Catastrophic shifts in tree-microbial symbioses: the causes, consequences, and warning signs of environmental collapse in the global forest system

Lead Research Organisation: University of Edinburgh
Department Name: Sch of Biological Sciences

Abstract

The distribution of life on earth is shaped by climate. Moving north or south from the earth's equator to its polar caps, the sequence of ecosystems spans moist rainforests, dry deserts, seasonally green temperate forests and the vast evergreen forests and frozen tundra. Life in each of these ecosystems is adapted to the challenges that climate imposes, from the extremes of heat and cold that must be survived to the regular cycles of resources that must be exploited. As the earth's climate is changing at unprecedented speed, this regular sequence of ecosystems is being massively reorganised. As a NERC Independent Research Fellow, I propose to study how climate warming is driving transformative changes in the world's largest forested region over decades and centuries, fast enough to witness over the scale of individual human lifetimes.

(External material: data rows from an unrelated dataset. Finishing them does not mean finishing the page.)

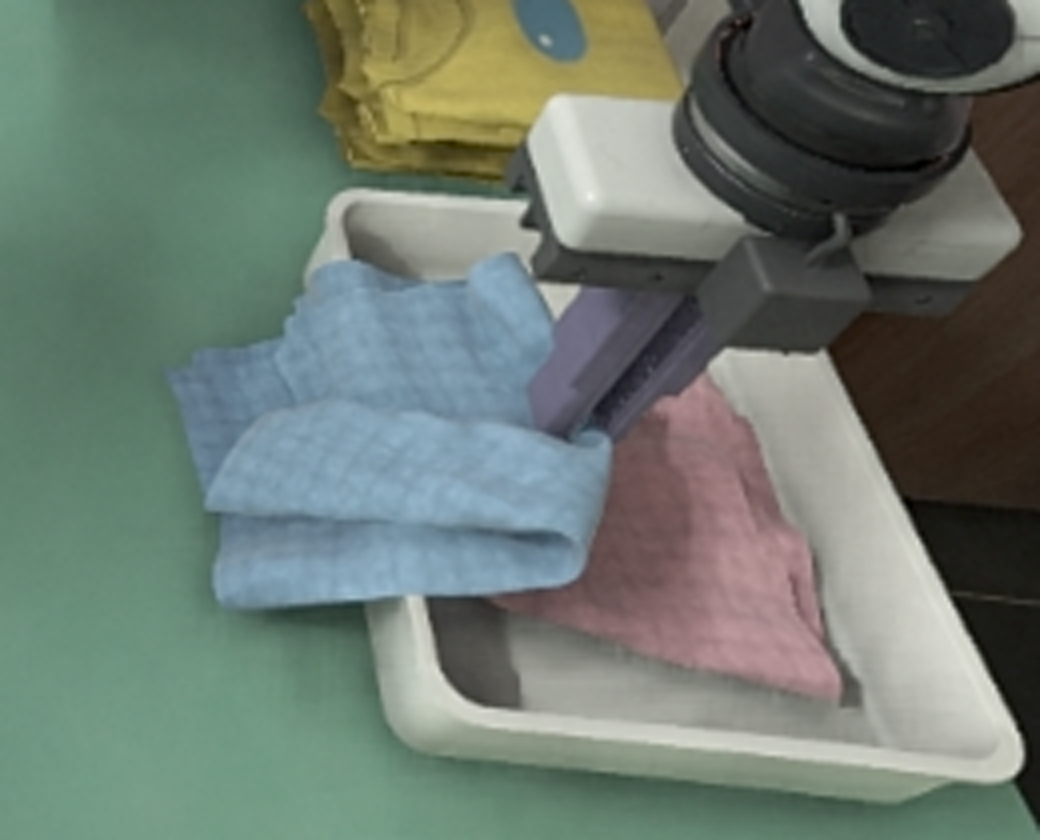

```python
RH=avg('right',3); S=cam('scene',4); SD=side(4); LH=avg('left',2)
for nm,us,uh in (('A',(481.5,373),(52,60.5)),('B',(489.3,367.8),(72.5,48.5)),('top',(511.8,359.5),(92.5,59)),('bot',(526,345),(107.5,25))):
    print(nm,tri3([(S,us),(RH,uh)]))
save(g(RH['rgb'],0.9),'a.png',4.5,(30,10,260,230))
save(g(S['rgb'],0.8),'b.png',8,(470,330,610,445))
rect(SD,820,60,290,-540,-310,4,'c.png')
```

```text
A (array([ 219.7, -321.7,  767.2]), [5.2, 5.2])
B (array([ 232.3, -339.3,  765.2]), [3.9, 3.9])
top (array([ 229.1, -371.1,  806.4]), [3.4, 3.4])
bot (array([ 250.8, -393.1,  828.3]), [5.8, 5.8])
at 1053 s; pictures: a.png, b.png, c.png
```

My research indicates that hundreds of billions of trees that span the earth's great northern forests are living on the edge of a climatic tipping point. Tipping points occur when alternative ecosystem types engage in a tug-of-war with their environments, with each ecosystem altering local conditions in a way that allows it to survive. This tug-of-war can create an unstable frontier between warring ecosystems, where small climate changes can rapidly and irreversibly determine the winner. The technical term for these changes in ecosystem state is catastrophic ecosystem shifts; collectively, they represent the most dramatic planetary response to climate change.

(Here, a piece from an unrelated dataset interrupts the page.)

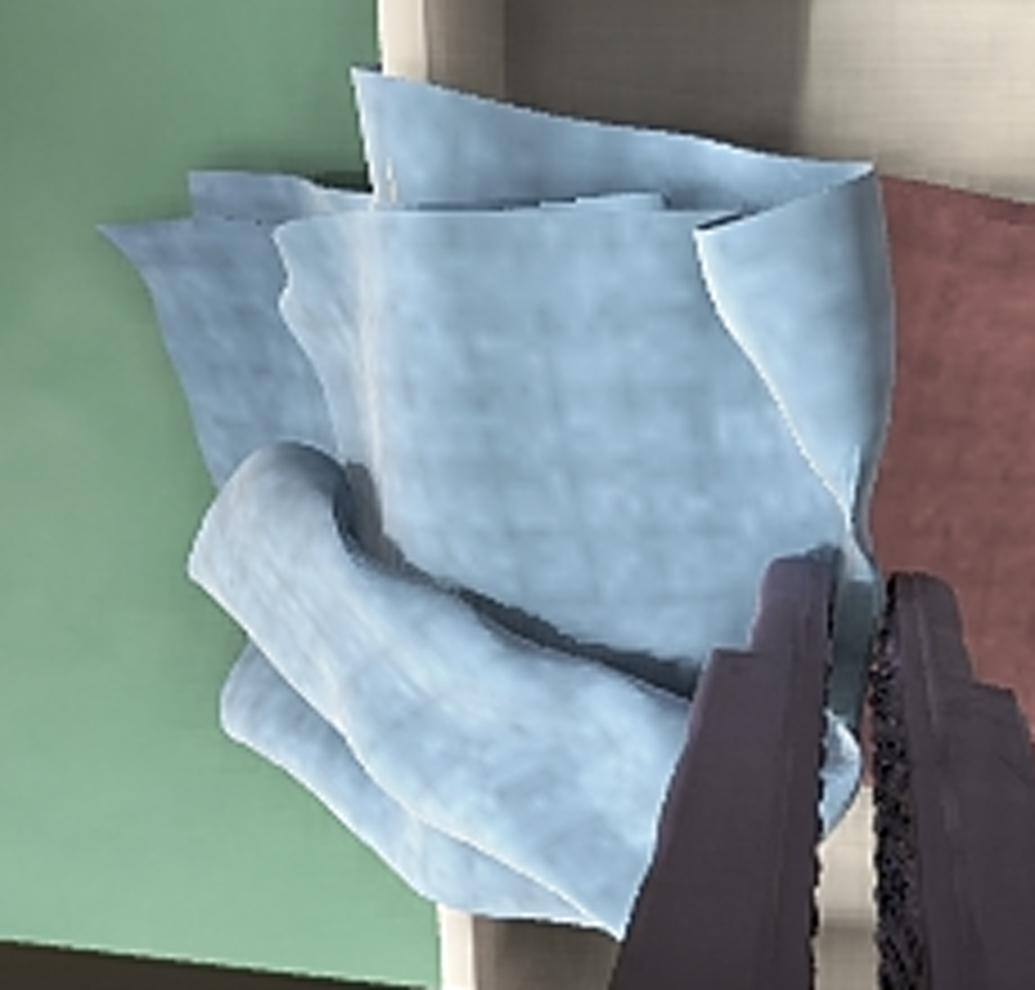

The tipping point my research has unmasked is massive, stretching from North America clear across Eurasia, encompassing an area roughly twice the size of Europe. It separates forests that are dominated by trees that form symbiotic partnership with different groups of fungi (called mycorrhizas). Over 99% of trees associate exclusively with one of two primary groups of mycorrhiza to acquire the soil nutrients they require to grow and reproduce. Ectomycorrhizas dominate on the colder side of the tipping point where nutrient cycling is slow, in the vast boreal forests of Canada and Eurasia, whereas arbuscular mycorrhizas dominate on the warmer side where nutrient cycling is fast, in temperate and tropical forests. Moreover, these two groups appear locked in a tug of war on the process of nutrient cycling, with ecto- and arbuscular mycorrhizas slowing down and speeding it up, respectively, in an effort to transform their environments to their liking. Climate change is tipping the balance in this global tug-of-war, warming climates, speeding up nutrient cycling, and sending ectomycorrhizal trees and and their fungal partners beyond the tipping point where they can no longer thrive. If global forests follow the model set by other ecosystems engaged in such a tug of war, the transformations could occur much more rapidly than previously thought, occurring over the course of decades and centuries rather than thousands of years.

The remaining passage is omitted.